Like Astronuc said, the coefficients for the bends and restrictions are a method of calculating an equivalent straight run length of pipe that would provide the same energy loss as the fitting. If you look at post #3 in the thread you referenced you will see that they are summed up. That same post also shows the end result of the equation used. It is a modified form of the Bernoulli equation to provide loss terms for frictional effects.
 
Ahh right that makes more sense now, i tried it using the coefficient values in that equation and as you can probably guess got some stupid answer lol

if i try and use the equation i quoted i won't get the right answer ?

thanks for the help

Edit: ok I've just tried it using the Eqn in the thread i referenced and got a head of 12.35m if i use L=50m, if i use L=80m (50m plus the equivalent lengths) i get 17.8m neither of those sound right considering the other guy got a 5m head and the only difference in his Q is he has a flow rate of 6litres instead of 5?

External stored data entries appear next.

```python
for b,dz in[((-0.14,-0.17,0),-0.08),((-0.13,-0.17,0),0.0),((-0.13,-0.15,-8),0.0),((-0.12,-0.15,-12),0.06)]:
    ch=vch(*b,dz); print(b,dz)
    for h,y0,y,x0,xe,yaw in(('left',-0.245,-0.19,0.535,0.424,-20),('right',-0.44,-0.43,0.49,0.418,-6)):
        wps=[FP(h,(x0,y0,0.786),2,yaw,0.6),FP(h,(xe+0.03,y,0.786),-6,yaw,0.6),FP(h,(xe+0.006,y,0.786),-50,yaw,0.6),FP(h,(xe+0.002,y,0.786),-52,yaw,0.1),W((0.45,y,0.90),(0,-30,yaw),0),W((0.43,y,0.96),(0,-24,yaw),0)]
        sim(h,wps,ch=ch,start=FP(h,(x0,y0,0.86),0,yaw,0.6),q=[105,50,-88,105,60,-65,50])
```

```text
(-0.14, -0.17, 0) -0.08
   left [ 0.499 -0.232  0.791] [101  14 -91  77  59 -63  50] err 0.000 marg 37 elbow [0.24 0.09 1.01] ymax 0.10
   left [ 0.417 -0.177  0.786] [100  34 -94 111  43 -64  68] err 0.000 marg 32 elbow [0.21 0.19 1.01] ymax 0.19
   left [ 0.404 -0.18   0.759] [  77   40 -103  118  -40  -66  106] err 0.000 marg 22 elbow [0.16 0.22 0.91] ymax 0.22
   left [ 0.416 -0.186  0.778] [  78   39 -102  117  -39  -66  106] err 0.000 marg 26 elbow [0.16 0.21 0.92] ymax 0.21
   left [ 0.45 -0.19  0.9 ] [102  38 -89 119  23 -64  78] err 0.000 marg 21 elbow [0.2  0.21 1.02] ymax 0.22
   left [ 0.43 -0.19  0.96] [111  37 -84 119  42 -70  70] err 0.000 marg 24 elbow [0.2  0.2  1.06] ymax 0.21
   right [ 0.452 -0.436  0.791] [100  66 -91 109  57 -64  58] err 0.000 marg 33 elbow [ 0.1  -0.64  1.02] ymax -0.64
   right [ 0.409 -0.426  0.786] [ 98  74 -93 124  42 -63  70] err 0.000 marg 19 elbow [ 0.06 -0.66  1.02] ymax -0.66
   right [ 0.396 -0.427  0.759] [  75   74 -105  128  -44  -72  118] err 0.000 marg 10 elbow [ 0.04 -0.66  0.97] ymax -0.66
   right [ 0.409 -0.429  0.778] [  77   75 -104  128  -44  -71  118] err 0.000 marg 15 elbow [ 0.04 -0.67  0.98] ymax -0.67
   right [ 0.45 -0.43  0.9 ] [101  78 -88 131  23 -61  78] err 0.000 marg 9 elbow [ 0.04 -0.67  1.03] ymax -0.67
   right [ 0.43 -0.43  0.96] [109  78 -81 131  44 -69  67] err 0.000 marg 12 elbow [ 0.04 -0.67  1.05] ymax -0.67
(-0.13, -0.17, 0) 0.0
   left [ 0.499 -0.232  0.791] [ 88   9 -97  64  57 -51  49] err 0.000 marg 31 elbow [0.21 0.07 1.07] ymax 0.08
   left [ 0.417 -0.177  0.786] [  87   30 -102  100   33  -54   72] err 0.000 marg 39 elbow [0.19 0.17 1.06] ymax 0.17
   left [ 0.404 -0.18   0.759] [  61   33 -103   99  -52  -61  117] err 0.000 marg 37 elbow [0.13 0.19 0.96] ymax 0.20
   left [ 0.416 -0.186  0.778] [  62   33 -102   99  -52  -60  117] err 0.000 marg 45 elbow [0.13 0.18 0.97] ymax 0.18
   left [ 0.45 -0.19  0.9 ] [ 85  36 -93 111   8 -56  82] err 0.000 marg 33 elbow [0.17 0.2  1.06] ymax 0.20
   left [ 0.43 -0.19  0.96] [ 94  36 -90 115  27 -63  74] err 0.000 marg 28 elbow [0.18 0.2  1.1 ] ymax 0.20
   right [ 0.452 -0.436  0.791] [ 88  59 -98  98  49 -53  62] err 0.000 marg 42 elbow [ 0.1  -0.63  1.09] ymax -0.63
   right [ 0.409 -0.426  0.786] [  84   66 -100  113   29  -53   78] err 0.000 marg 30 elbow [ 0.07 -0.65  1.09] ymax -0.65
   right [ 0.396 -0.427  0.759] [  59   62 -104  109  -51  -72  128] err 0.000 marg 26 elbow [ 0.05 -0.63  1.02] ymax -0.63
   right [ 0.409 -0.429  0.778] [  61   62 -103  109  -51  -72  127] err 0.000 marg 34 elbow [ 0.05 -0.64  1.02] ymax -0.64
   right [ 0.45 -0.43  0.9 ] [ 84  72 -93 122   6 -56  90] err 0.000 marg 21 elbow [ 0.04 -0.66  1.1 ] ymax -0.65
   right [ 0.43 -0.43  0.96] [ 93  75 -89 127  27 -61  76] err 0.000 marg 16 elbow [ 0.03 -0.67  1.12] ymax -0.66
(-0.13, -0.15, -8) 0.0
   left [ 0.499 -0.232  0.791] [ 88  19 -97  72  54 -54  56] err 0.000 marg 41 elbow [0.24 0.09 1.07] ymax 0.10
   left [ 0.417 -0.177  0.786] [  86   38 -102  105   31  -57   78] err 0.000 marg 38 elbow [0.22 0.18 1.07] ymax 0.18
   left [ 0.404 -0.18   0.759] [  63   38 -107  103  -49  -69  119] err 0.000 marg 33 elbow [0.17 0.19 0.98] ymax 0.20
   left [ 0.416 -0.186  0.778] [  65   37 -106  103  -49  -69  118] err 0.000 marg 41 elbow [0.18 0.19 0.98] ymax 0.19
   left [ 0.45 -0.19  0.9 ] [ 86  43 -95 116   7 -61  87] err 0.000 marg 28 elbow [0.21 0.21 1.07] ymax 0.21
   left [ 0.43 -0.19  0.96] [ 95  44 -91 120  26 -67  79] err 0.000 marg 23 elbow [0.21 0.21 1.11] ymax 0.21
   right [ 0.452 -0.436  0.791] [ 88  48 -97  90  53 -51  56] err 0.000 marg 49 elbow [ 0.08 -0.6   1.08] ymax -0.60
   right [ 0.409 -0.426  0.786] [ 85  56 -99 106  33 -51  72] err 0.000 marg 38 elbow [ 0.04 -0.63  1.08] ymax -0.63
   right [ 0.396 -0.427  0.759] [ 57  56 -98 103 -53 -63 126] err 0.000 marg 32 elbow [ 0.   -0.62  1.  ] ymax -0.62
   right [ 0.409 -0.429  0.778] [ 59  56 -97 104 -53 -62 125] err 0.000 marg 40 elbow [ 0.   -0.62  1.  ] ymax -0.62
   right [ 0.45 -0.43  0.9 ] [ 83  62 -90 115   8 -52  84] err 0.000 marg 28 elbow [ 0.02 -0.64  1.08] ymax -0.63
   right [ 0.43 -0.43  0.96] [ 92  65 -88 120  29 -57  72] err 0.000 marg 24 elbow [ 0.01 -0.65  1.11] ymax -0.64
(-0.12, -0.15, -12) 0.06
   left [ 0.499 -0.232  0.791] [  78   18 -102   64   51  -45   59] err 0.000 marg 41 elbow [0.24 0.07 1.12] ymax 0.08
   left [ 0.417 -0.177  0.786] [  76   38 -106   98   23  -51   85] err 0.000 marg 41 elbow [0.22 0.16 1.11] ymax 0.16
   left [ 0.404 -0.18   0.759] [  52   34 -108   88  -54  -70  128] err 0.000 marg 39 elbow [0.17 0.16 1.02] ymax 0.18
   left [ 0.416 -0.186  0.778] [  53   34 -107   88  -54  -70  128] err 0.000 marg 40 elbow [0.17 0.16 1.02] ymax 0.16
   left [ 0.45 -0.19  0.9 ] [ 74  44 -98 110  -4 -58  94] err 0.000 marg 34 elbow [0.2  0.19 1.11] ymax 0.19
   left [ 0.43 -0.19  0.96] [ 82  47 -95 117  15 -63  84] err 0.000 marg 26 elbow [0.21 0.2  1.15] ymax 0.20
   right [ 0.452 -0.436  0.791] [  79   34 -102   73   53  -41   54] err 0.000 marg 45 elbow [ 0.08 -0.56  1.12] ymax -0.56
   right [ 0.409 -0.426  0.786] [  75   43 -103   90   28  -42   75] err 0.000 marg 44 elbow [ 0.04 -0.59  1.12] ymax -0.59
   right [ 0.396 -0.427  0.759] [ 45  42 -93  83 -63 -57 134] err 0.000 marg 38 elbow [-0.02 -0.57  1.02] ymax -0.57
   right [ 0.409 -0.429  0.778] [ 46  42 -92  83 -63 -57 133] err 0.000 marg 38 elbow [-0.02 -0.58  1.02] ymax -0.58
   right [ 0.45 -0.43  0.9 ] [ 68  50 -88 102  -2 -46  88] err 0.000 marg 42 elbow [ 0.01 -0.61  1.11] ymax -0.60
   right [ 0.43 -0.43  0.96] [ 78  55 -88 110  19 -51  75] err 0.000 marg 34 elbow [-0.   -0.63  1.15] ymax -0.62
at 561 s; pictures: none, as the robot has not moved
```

Edit: screwed it up, i now have a head of 4.1m
 
Last edited:
Solution

This one's easy...

Use the energy equation:

(p($1)/rho*g)+((v($1)^2)/2g)+z($1)=(p($2)/rho*g)+((v($2)^2)/2g)+z($2)+h($f)+sum(h($m))-h($p)

A $ sign within brackets mean that is a subscript.

h($f)+sum(h($m))=v^2((f*L/d)+sum(k))/2g

where sum(k) is the sum of all your minor loss coefficients due to bends, etc.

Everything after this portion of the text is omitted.